Некоторые авторы воспоминании о Рубцове пишут о нём, как о деликатном и застенчивом человеке, и все подчеркивают его скромность. Он никогда ни на что не жаловался, наоборот, бодро определял свою участь: «Я люблю судьбу свою, я бегу от помрачений...», «Доволен я буквально всем...». Знал, что помочь себе может только он сам - хозяин-барин своей судьбы, ищущий свою дорогу:

Мы сваливать не вправе

Вину свою на жизнь.

Кто едет, тот и правит,

Поехал, так держись!

Я провода оставил,

Смотрю другим вослед.

Сам ехал бы и правил,

Да мне дороги нет.

(«Мы сваливать не вправе...»)

Только раз в письме посетовал на нехватку - отсутствие пишущей машинки, что действительно было для него проблемой, и то смущенно назвал своё сетование «жалобами турка». Отрешенность от соблазнов мира сего, углубленность в раз избранную стезю - Поэзию - именно это помогло ему сохранить чувство собственного досто­инства, выработать в себе неуязвимость от внешних обстоятельств, обрести внутреннюю свободу.

Авторы книг о Рубцове подходят к этой теме по- разному: одни вспоминают его поступки, слова, другие разыскивают детали биографии поэта и его родных, находят в газетах и сборниках публикации ранних стихов, собирают письма. Всё это очень важно и нужно, всё - в копилку наших знаний об облике Николая Михайловича. К сожалению, часто у разных авторов возникают несоответствия в датах и деталях, расхождения. Сам Рубцов о себе писал очень скупо - автобиографии при поступлении на учебу или работу, - отсюда и расхождения. Полной биографии поэта, что называется академической, на которую можно было бы ссылаться, еще не создано. Особенно большая разница в изданиях его стихов - и по тексту, и по датам написания.

Ревизия судьбы и жизни Николая Рубцова необ­ходима, и эта необходимость всё острее с каждым годом. Пока же главный ориентир - стихи самого поэта, творчество которого - биография его души, рассказ о его судьбе.

Что же касается критиков и литературоведов, то их работ, посвященных Рубцову и доступных широкому читателю, могло бы быть и должно было бы быть значительно больше. Как, какими средствами достиг поэт такого мастерства? Каковы его излюбленные темы, образы, поэтические приёмы? Необходимо определить его место в литературе - как связующее звено современности с классикой, мостик к новому витку поэзии.

Рубцов оставил нам свою тайну, которую мы должны попытаться разгадать.
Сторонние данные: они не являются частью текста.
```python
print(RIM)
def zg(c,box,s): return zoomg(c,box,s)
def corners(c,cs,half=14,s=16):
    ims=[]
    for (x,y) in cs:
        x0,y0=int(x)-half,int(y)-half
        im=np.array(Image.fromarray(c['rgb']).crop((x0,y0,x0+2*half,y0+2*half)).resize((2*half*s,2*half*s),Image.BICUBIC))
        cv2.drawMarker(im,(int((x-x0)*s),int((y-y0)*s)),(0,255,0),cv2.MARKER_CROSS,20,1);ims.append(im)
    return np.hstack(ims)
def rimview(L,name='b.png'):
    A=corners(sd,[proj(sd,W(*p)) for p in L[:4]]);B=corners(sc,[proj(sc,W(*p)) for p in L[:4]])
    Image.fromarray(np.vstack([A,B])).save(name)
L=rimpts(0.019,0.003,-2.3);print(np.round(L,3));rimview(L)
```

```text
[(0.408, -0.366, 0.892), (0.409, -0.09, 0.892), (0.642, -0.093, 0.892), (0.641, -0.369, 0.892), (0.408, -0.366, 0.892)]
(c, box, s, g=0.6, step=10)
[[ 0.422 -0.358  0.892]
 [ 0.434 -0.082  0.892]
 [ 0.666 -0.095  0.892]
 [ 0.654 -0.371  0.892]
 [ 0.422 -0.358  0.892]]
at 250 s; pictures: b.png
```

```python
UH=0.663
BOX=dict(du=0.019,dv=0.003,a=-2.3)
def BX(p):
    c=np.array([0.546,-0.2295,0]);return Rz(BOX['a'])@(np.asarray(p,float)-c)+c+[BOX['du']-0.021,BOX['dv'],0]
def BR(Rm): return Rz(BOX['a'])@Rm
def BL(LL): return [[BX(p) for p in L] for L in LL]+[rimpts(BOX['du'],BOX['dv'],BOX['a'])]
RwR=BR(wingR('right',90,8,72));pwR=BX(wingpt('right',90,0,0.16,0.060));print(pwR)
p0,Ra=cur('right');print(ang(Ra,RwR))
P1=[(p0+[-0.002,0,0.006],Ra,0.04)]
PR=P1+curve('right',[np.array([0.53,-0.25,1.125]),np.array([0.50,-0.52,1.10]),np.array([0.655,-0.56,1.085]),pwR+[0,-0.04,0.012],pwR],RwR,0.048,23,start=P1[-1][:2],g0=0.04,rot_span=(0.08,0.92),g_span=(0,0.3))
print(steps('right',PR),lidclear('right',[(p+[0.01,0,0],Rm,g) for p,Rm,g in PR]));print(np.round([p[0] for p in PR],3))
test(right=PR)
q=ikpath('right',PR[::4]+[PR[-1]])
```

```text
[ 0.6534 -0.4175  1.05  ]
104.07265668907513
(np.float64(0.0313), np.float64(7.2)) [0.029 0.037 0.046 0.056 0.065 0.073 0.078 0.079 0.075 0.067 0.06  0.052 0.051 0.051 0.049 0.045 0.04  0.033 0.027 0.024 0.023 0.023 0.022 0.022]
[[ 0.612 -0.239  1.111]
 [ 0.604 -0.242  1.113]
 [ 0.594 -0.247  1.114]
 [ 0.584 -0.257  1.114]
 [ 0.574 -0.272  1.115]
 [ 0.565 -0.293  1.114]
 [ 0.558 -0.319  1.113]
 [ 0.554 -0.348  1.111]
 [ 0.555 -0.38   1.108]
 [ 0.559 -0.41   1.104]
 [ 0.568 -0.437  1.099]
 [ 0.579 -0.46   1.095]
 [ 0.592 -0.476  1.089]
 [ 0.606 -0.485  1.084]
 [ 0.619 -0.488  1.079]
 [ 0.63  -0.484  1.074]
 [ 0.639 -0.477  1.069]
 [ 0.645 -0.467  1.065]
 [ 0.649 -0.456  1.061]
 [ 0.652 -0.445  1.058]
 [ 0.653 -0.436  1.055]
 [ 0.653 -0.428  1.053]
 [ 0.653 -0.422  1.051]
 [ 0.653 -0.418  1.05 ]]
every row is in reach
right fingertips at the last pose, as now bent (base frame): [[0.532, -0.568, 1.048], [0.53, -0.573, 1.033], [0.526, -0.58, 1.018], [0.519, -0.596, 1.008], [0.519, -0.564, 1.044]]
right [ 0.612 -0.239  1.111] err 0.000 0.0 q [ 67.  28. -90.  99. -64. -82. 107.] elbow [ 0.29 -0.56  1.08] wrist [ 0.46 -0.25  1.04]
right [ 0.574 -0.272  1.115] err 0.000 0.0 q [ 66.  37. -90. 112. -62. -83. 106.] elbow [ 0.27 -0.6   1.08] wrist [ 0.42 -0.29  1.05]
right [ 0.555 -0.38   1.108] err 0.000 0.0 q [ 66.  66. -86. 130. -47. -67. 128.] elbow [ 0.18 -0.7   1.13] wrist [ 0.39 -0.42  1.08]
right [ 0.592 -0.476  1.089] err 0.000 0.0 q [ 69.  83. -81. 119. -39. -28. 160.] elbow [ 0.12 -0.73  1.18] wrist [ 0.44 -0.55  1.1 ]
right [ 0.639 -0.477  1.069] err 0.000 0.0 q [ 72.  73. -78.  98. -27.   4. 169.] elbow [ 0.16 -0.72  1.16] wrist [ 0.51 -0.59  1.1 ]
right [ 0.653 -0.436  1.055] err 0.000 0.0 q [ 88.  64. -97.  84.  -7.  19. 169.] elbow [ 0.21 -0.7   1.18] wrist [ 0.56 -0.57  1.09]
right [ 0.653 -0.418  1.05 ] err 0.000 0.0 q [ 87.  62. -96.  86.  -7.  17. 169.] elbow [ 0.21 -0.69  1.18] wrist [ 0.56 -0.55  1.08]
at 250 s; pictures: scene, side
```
В его стихах словно разлит мерца­ющий, загадочный свет, их нельзя разъять, «поверить алгеброй гармонию», как писал А.С. Пушкин. Вот, например:

Ну что ж, моя грешная лира,

Я тоже простой человек,

Сей образ прекрасного мира

Мы тоже оставим навек.

Но вечно пусть будет всё это,

Что свято я в жизни любил:

Тот город, и юность, и лето,

И небо с блуждающим светом

Неясных небесных светил.

Понять эту живопись словом, эту мерцающую музыку - значит приблизиться к его тайне.